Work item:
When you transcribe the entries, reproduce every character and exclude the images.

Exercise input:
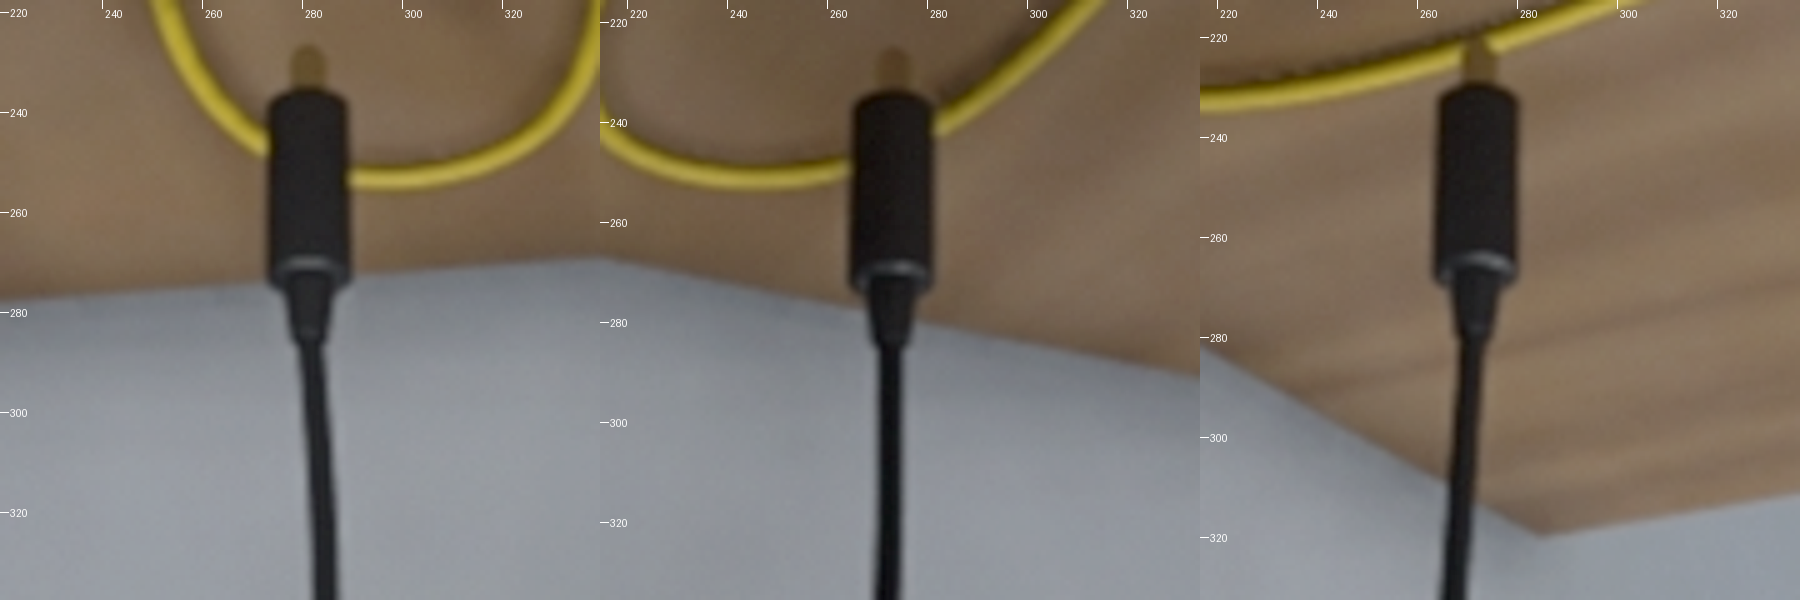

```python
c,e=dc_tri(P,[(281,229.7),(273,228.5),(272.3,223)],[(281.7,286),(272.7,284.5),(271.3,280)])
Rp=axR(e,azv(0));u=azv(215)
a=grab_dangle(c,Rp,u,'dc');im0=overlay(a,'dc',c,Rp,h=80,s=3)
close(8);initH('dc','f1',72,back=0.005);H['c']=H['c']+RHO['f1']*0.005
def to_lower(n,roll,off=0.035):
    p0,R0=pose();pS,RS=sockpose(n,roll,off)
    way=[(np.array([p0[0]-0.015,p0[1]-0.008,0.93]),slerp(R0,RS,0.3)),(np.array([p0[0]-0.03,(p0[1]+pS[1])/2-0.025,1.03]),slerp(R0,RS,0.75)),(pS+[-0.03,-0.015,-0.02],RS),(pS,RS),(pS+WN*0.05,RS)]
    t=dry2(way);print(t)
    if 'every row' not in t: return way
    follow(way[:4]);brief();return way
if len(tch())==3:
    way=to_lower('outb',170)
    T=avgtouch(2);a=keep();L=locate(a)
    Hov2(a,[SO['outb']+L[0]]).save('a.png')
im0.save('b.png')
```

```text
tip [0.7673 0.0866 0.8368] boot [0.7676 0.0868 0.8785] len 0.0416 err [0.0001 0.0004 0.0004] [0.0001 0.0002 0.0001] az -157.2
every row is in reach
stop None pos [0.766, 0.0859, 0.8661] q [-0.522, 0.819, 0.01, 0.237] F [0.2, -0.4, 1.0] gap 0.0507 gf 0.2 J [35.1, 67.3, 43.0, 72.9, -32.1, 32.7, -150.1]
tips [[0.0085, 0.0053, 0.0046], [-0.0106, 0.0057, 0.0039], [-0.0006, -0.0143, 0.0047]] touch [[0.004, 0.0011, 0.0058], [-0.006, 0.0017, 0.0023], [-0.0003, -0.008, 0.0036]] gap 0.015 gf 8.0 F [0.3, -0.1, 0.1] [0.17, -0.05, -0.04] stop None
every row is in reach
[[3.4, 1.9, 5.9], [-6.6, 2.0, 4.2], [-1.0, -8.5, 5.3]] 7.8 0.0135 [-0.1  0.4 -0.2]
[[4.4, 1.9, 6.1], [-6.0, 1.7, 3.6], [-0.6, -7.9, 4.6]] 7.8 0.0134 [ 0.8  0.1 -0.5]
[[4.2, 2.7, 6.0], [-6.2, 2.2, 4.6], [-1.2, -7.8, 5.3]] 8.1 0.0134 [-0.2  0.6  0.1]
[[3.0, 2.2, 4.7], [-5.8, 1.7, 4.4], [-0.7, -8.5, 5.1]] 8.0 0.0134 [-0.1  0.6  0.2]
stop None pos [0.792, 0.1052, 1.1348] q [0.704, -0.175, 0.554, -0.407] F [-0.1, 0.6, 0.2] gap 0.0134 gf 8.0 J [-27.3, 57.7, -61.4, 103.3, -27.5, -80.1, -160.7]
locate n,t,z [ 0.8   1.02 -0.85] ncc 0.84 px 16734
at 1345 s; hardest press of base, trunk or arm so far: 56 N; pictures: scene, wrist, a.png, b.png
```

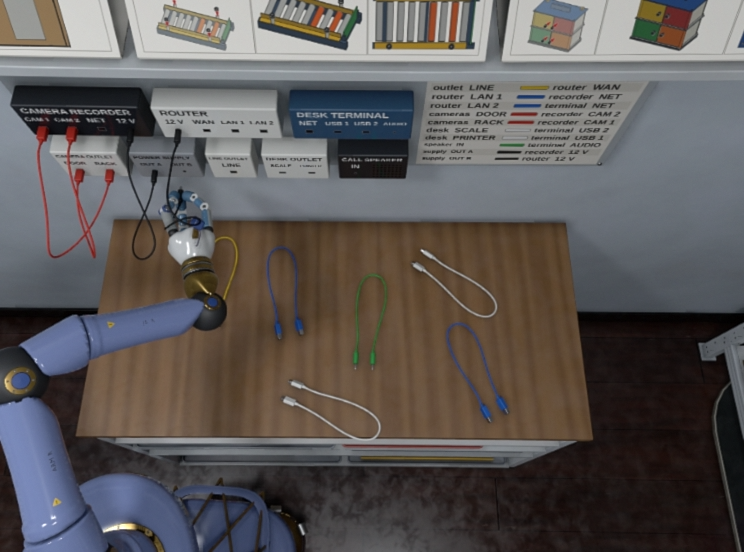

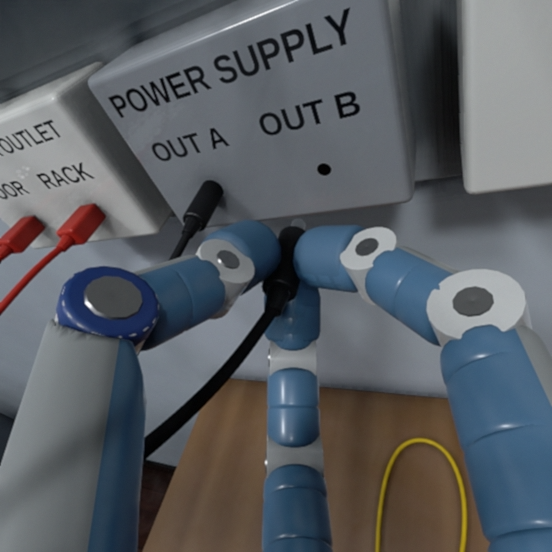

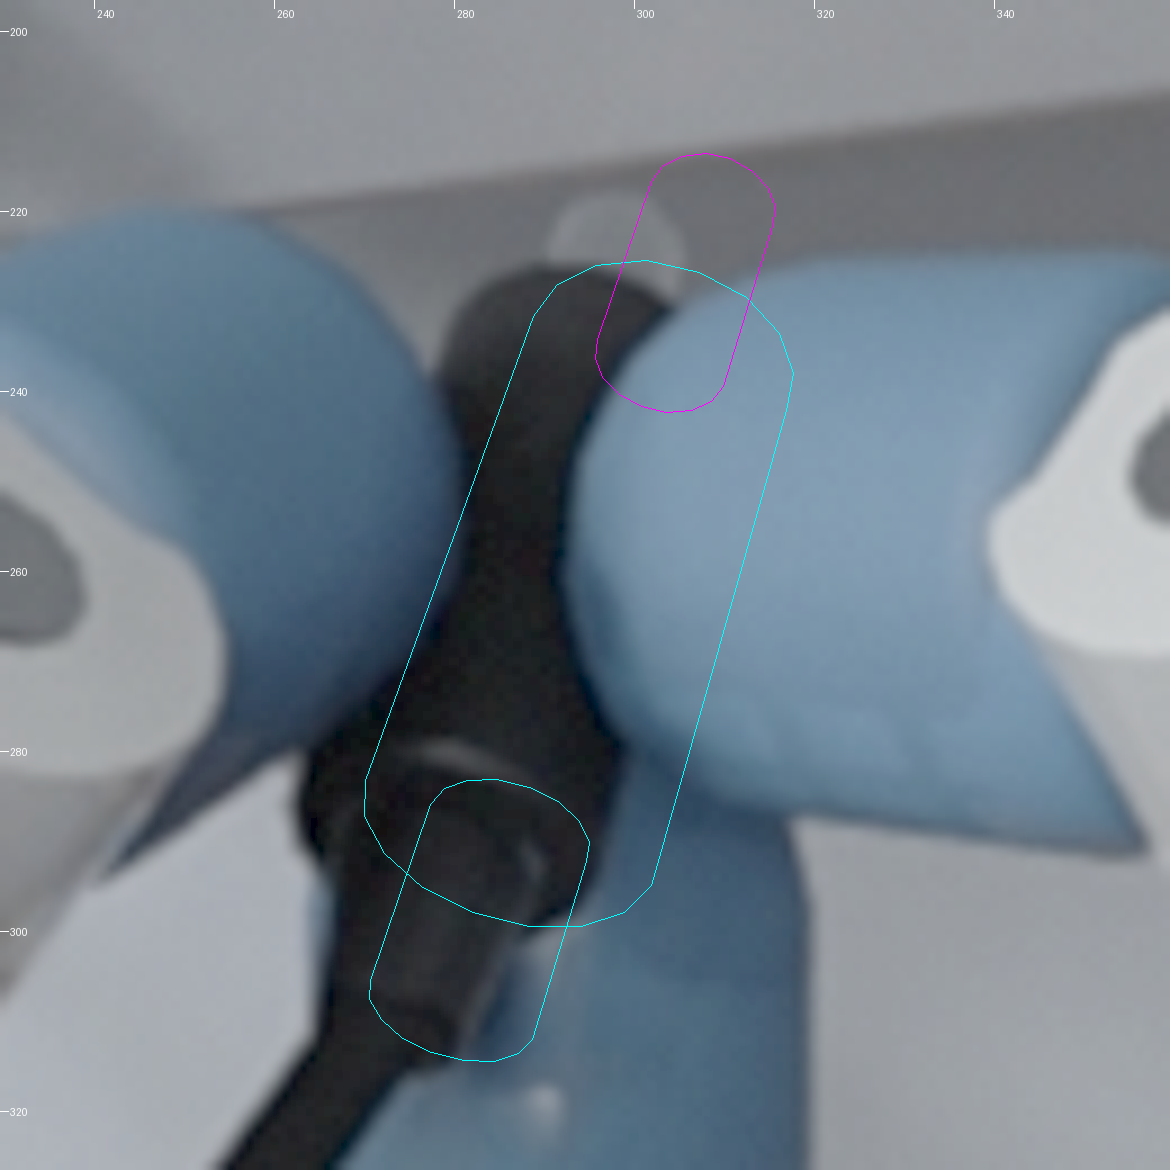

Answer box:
```python
c,e=dc_tri(P,[(281,229.7),(273,228.5),(272.3,223)],[(281.7,286),(272.7,284.5),(271.3,280)])
Rp=axR(e,azv(0));u=azv(215)
a=grab_dangle(c,Rp,u,'dc');im0=overlay(a,'dc',c,Rp,h=80,s=3)
close(8);initH('dc','f1',72,back=0.005);H['c']=H['c']+RHO['f1']*0.005
def to_lower(n,roll,off=0.035):
    p0,R0=pose();pS,RS=sockpose(n,roll,off)
    way=[(np.array([p0[0]-0.015,p0[1]-0.008,0.93]),slerp(R0,RS,0.3)),(np.array([p0[0]-0.03,(p0[1]+pS[1])/2-0.025,1.03]),slerp(R0,RS,0.75)),(pS+[-0.03,-0.015,-0.02],RS),(pS,RS),(pS+WN*0.05,RS)]
    t=dry2(way);print(t)
    if 'every row' not in t: return way
    follow(way[:4]);brief();return way
if len(tch())==3:
    way=to_lower('outb',170)
    T=avgtouch(2);a=keep();L=locate(a)
    Hov2(a,[SO['outb']+L[0]]).save('a.png')
im0.save('b.png')
```

```text
tip [0.7673 0.0866 0.8368] boot [0.7676 0.0868 0.8785] len 0.0416 err [0.0001 0.0004 0.0004] [0.0001 0.0002 0.0001] az -157.2
every row is in reach
stop None pos [0.766, 0.0859, 0.8661] q [-0.522, 0.819, 0.01, 0.237] F [0.2, -0.4, 1.0] gap 0.0507 gf 0.2 J [35.1, 67.3, 43.0, 72.9, -32.1, 32.7, -150.1]
tips [[0.0085, 0.0053, 0.0046], [-0.0106, 0.0057, 0.0039], [-0.0006, -0.0143, 0.0047]] touch [[0.004, 0.0011, 0.0058], [-0.006, 0.0017, 0.0023], [-0.0003, -0.008, 0.0036]] gap 0.015 gf 8.0 F [0.3, -0.1, 0.1] [0.17, -0.05, -0.04] stop None
every row is in reach
[[3.4, 1.9, 5.9], [-6.6, 2.0, 4.2], [-1.0, -8.5, 5.3]] 7.8 0.0135 [-0.1  0.4 -0.2]
[[4.4, 1.9, 6.1], [-6.0, 1.7, 3.6], [-0.6, -7.9, 4.6]] 7.8 0.0134 [ 0.8  0.1 -0.5]
[[4.2, 2.7, 6.0], [-6.2, 2.2, 4.6], [-1.2, -7.8, 5.3]] 8.1 0.0134 [-0.2  0.6  0.1]
[[3.0, 2.2, 4.7], [-5.8, 1.7, 4.4], [-0.7, -8.5, 5.1]] 8.0 0.0134 [-0.1  0.6  0.2]
stop None pos [0.792, 0.1052, 1.1348] q [0.704, -0.175, 0.554, -0.407] F [-0.1, 0.6, 0.2] gap 0.0134 gf 8.0 J [-27.3, 57.7, -61.4, 103.3, -27.5, -80.1, -160.7]
locate n,t,z [ 0.8   1.02 -0.85] ncc 0.84 px 16734
at 1345 s; hardest press of base, trunk or arm so far: 56 N; pictures: scene, wrist, a.png, b.png
```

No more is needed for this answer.